SHAZAM! BRRR BOOOM!

Todo domingo, a antiga sala de cinema da cidade onde nasci exibia um seriado como antepasto, aperitivo ou tira-gosto – que não julguem os apressadinhos estar eu colocando alguém na categoria dos equinos – para a película principal. O seriado, ao mesmo tempo em que dava solução a um determinado caso, deixava um suspense para a semana seguinte, muitas vezes fazendo com que os dias se arrastassem em agonia insuportável.

Entre os vários seriados que acompanhei, lembro-me bem de um chamado Capitão Marvel. Contava a história de jovem, adolescente quase, que, diante de uma situação de perigo, procurava o isolamento de determinada rua deserta e, ali, transfigurava-se, tornando-se um super-herói. O nome do jovem era Billy Batson. Quando falava o nome “Shazam”, era instantaneamente atingido por um raio, enquanto ecoava um trovão, Brrr Booom! Então, ele assumia uma forma adulta de herói, com poderes sobre-humanos, fazendo com que a bandidagem recebesse o merecido castigo. Entretanto, no final da apresentação, lá estava o Capitão Marvel amarrado sobre um trilho e uma máquina a vapor se aproximando velozmente, enquanto a pergunta, que não queria calar, ficava estampada na tela: Terá o nosso herói condições de se libertar das amarras antes de ser atingido pelo trem? Aguardem até a próxima semana...

Várias situações contemporâneas remetem a esse seriado, isso porque tanto ele como aquelas lidam com o inconsciente coletivo, sacralizam o profano, colocam o ser humano em confronto com o sobrenatural, o mítico e suas simbologias.

Assim, temos o sacerdote, sua batina e paramentos, em uma celebração litúrgica; assim, temos os juízes e suas togas, em sessões do Judiciário; também isso acontece, quando da cerimônia de casamento, a noiva se paramenta de vestido branco, véu e grinalda, o noivo se reveste com um terno e, ali, diante do celebrante e das testemunhas, trocam alianças, juram fidelidade.
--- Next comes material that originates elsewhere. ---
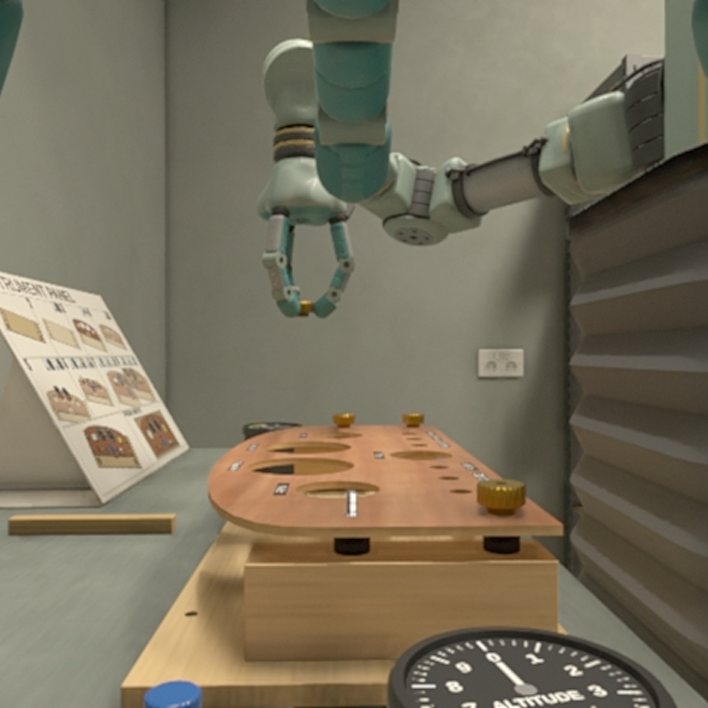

São tantos ritos no dia a dia que, fizessem efeito do Shazam e seu Brrr Booom, a Terra seria energizada com profusão de raios, enquanto os cães seriam acometidos de loucura, frente ao barulho ensurdecedor dos trovões.

Quando o homem branco invadiu as terras indígenas, o conflito tornou-se frequente. Pela tela do cinema, vimos inúmeras vezes os índios se paramentando para a guerra, com cantos e danças, depois de haverem pintado os rostos com tintas vermelhas. Estava ali um grito de Shazam.
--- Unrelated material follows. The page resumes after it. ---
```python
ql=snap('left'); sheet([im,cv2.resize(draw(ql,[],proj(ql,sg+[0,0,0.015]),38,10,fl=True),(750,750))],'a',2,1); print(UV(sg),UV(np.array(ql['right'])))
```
Outro grito de Shazam ocorre hoje, quando moças se preparam para aquelas saídas de fim de semana. Elas se despem de sua beleza natural, vão ao banheiro e, depois, trancam-se no quarto. Lá de fora, ouvimos o Brrr Boom de trovão, sinalizado por secador de cabelo em atuação desesperada, imaginamos o espelho quase se desmanchando diante de tantos olhares incisivos, preocupados, sérios, enviesados, perfilados, sorridentes, lacrimejantes, estudados. Uma porta do guarda-roupa bate aqui, slam, outra bate ali, blam, ouvimos arrastar de cadeira, parece que o mundo está desabando dentro daquele quarto. De repente, depois de um tempo que parece século, eis que a porta se abre e surge... oops! mas quem é aquela figura? Será que estou sendo vítima de ilusionismo? Não foi uma determinada moça bonita que aí entrou? Por que, então, está surgindo esse monstrengo? Assustado, quase saio correndo; a garota, entretanto, está se sentindo muito bem, com sua maquiagem carregada, equilibrando-se em seus sapatos altíssimos. Afinal, ela se transfigurou, tornou-se a Mulher Maravilha e está indo em busca de uma aventura emocionante.
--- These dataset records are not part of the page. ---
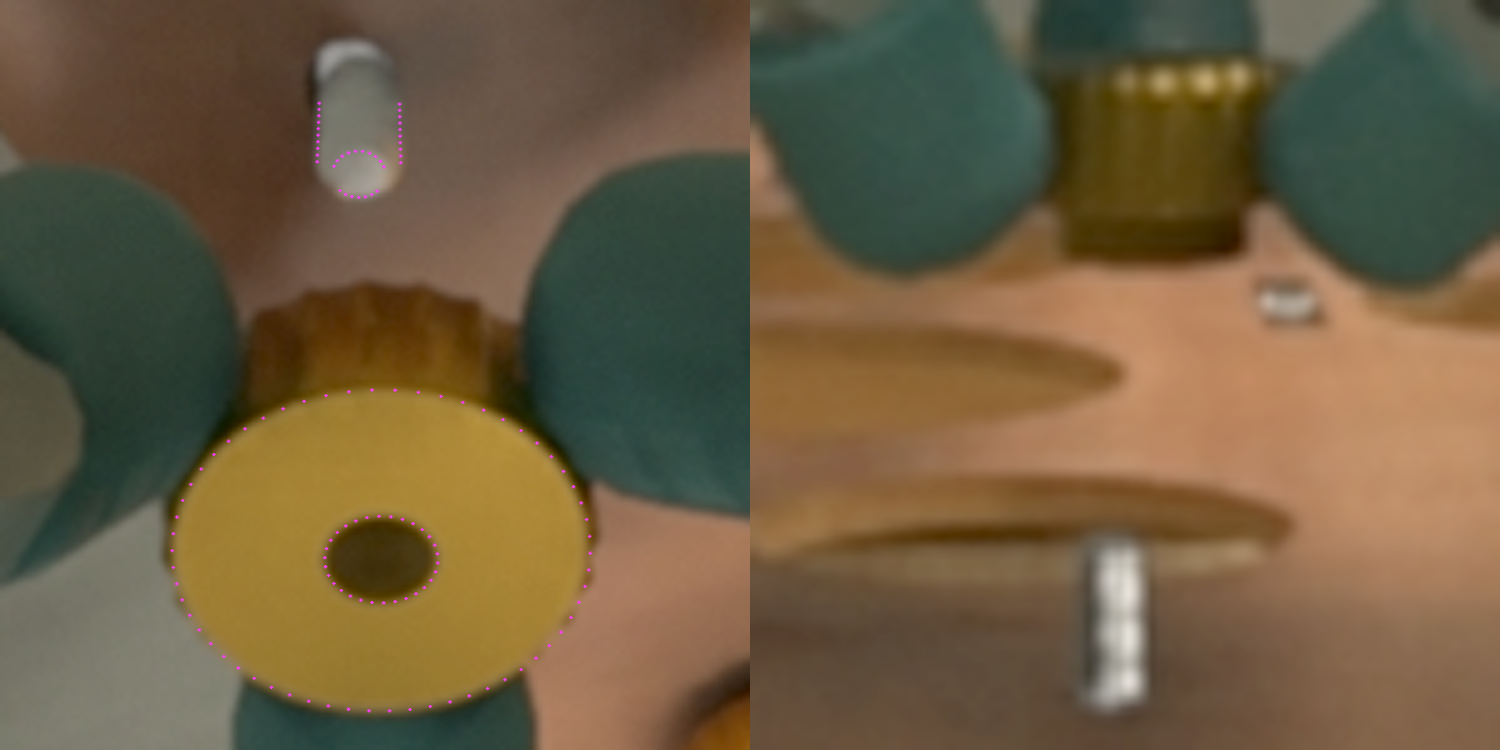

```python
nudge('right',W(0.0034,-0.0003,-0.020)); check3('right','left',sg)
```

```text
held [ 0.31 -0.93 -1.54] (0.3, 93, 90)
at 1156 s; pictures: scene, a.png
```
Em casa, fico torcendo para que a aventura daquele dia tenha um final feliz, que a Mulher Maravilha não termine amarrada sobre um viaduto dinamitado e pronto a explodir! Meu coração já não suporta tantas emoções!
Etelvaldo Vieira de Melo 
             

4 comentários:

´Mário Cleber disse...

E a Mulher Maravilha vai se apaixonar pelo Capitão Márvel.

Anônimo disse...

Cadê o Capitão Marvel? Bom texto, papai!
Júlia Melo

Anônimo disse...

Deu uma nostalgia danada , a sua crônica. É a saudade da terra Natal, os tempos de infância que não voltam mais... Santo Antônio do Amparo - mg é um quadro pendurado na parede de meu quarto, vivo em minha memória em uma terra distante.Vicente

Anônimo disse...

Divertida crônica! Esta aí a busca humana de mostrar-se melhor.. que perpassa seus ritos, simbologias, fantasias...buscando sempre o melhor capítulo para sua história de vida.